Describe how the visual elements (composition, diagonals, colors, symbolism) are used to tell the story and express emotion.

13. PRIEST SHUNJOBO CHOGEN. Kamakura period, early 13th century. Painted cypress wood. Height 32-3/8″ (82.2 cm). Todai-ji, Nara. Photo Nara National Museum. [Fig. 14-4]

Compared to the earlier portrait sculpture (below), how does this Kamakura piece seem more realistic? How would you describe the earlier sculpture in comparison? Do the different materials affect the design of the sculptures?

PRIEST GANJIN. Nara period, 8th century. Dry lacquer, painted, height. 32-1⁄10″ (81.7 cm). Toshodai-ji, Nara. Photo Benrido Inc., Kyoto. [Fig. 13-10]

14. Unkei and Kaikei. KONGO RIKISHI (UNGYO), and KONGO RIKISHI (AGYO). Kamakura period, 1203. Painted wood. Height 27’5″ (8.40 m) and 27’4″ (8.36 m).Great South Gate, Todai-ji, Nara. National Museum, Nara. [Fig. 14-5 and 14-7].

Describe these figures as thoroughly as possible to capture their dynamism.

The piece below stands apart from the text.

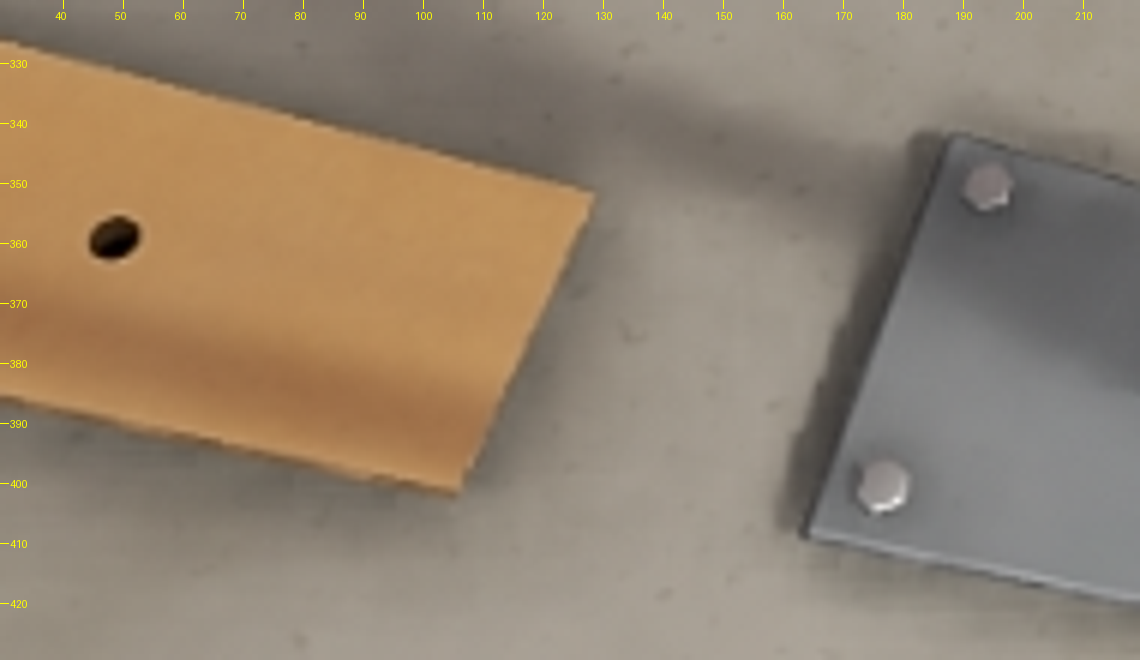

15. Josetsu. CATCHING A CATFISH WITH A GOURD. Muromachi period, ca. 1413.
Hanging scroll, ink and slight color on paper. 43-7/8″ × 29-7/8″ (111.5 × 75.8 cm).
Taizo-in, Myoshin-ji, Kyoto. [Fig. 14-15]

Explain the subject matter of this painting.

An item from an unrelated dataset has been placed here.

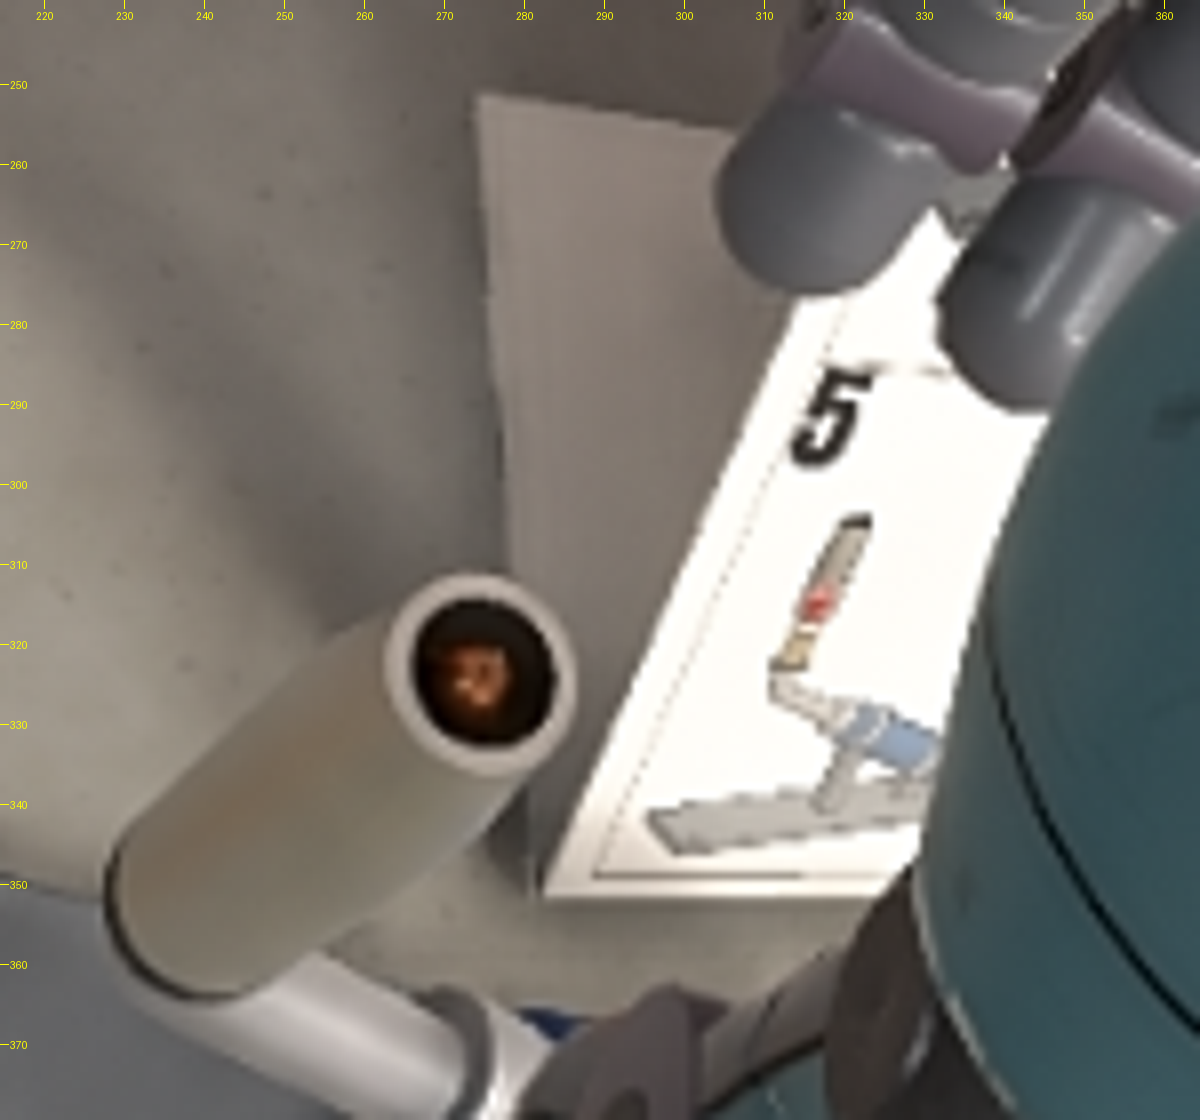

16. ROCK GARDEN, RYOAN-JI, KYOTO. Muromachi period, ca. 1480. Current garden design likely dates from around 1650. 29′ × 75′ (9 × 23 m). © Michael S. Yamashita/Corbis. [Fig. 14-20]

Do you think this rock garden is related to landscape painting? Why or why not?

17. Attributed to Kano Eitoku. CYPRESS TREE. Momoyama period, 1590. Color, ink, and gold leaf on paper. 5’6-7/8″ × 15’1-1/2″ (1.7 × 4.6 m). Tokyo National Museum. Photo DNP Art Communications Co. Ltd. [Fig. 14-31]

How does this painting show aspects of Chinese painting, as well as an adjustment to a new display space and patron?

18. Kitagawa Utamaro. NIGHT RAIN. Edo period, ca. 1797. Polychrome woodblock print on paper. 15-1/8″ × 10-1/8″ (38.5 × 25.9 cm). The Art Institute of Chicago. [Fig. 15-16]

Toshusai Sharaku. OTANI ONIJI III AS YAKKO EDOBEI IN THE PLAY THE TWO-COLORED REINS. Edo period, 1794. Woodblock print, ink, color, and white mica on paper. 15″ × 9-7/8″ (38.1 × 25.1 cm). Metropolitan Museum of Art, New York. [Fig. 15-17]

In both form and subject matter, these prints show attention to new populations of urban life. How?

19. Katsushika Hokusai. THE GREAT WAVE OFF KANAGAWA. Edo period, ca. 1831.
Polychrome woodblock print on paper. 10-3⁄16″ × 15-3⁄16″ (25.9 × 38.5 cm).
Honolulu Academy of Arts. Gift of James A. Michener, 1955, 13695. [Fig. 15-18]

In your opinion, why has this image become so famous?